Gene transfer of constitutively active ERK and AKT protect cells from gp120 toxicity (A) After gene transfer of constitutively active (ca) ERK or ca AKT, HUVEC were exposed to gp120, FGF2 or a combination of both and cell viability was assayed via Trypan Blue Exclusion. Controls consisted of ca ERK, ca AKT and GFP gene transfer without further treatment. * indicates a significant difference from control. ** indicates a significant difference from *. * = P < 0.05 by One-Way ANOVA with post-hoc Dunnett's when compared to control. ** = P < 0.05 by One-Way ANOVA with post-hoc Tukey-Kramer when compared between experimental groups.

Figure 7

Effects of gene transfer of constitutively active ERK, AKT or GFP phosphorylation (A-D) Western Blot of HUVEC after treatment with FGF2, infected with the GFP, ca ERK or ca AKT adenoviral constructs, or treated with FGF2 and infected with adenoviral constructs. The same Western blot was used for all antibodies after stripping and rehybridizing.

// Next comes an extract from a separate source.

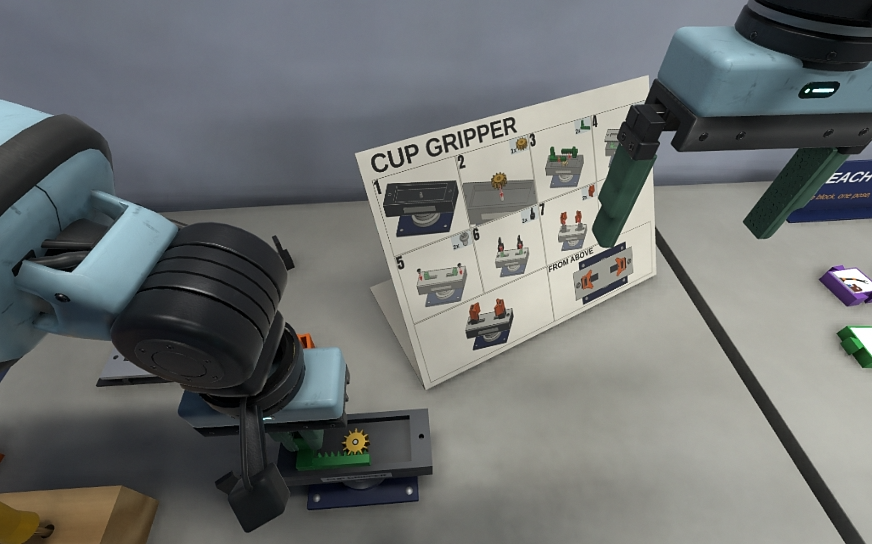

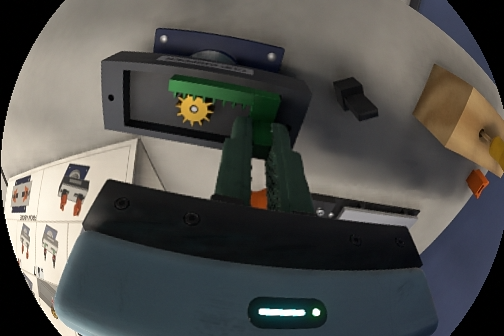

A) Reacted with anti-phospho ERK antibody (B) reacted with anti-total ERK antibody. (C) Reacted with anti-phospho AKT antibody. (D) Reacted with anti-total AKT antibody. (E) Immuno-complex assay showing changes in ERK activity with or without FGF2 treatment in HUVEC with caERK, caAKT or GFP. (F) Quantification of ERK activity levels in HUVEC +/- FGF2 treatment with caERK, caAKT or GFP with the PhosphorImager as described in the Materials and Methods. * indicates a significant difference from control. * = P < 0.05 by One-Way ANOVA with post-hoc Dunnett's when compared to control.

Figure 8

Effects of FGF2, gp120, and inhibitors on ERK and GSK3β phosphorylation (A, B) Western blots showing ERK and GSK3β phosphorylation with (A) gp120 alone (lane 2), and with inhibitors (lanes 3–6), (B) FGF2 and gp120 (lane 2), and FGF2 with inhibitors and gp120 (lanes 3–6). (C) Table summarizing data from western blots (A and B) showing changes in phosphorylation of ERK and GSK3β. ⇑ Indicates and increase, ⇓ indicates a decrease, – indicates no change.

Figure 9

Diagrammatic representation of signalling pathways that may be involved in FGF2-mediated protection from gp120 As indicated by the diagram and as described by the data, it is possible that the crosstalk between the PI3K/AKT/GSK3β and ERK pathways is mediated in part by PKC. PKC signalling also is reported to occur directly with PI3K and upstream of Ras. Furthermore, direct interaction between MEK and PKC downstream of Ras is reported. Likewise, ERK2 (p42) is reported to signal to Raf-1 via a positive feedback mechanism. The points of action of the inhibitors LY290042, U0126, Bisindolymaleimide I, and Gö6983 are also shown.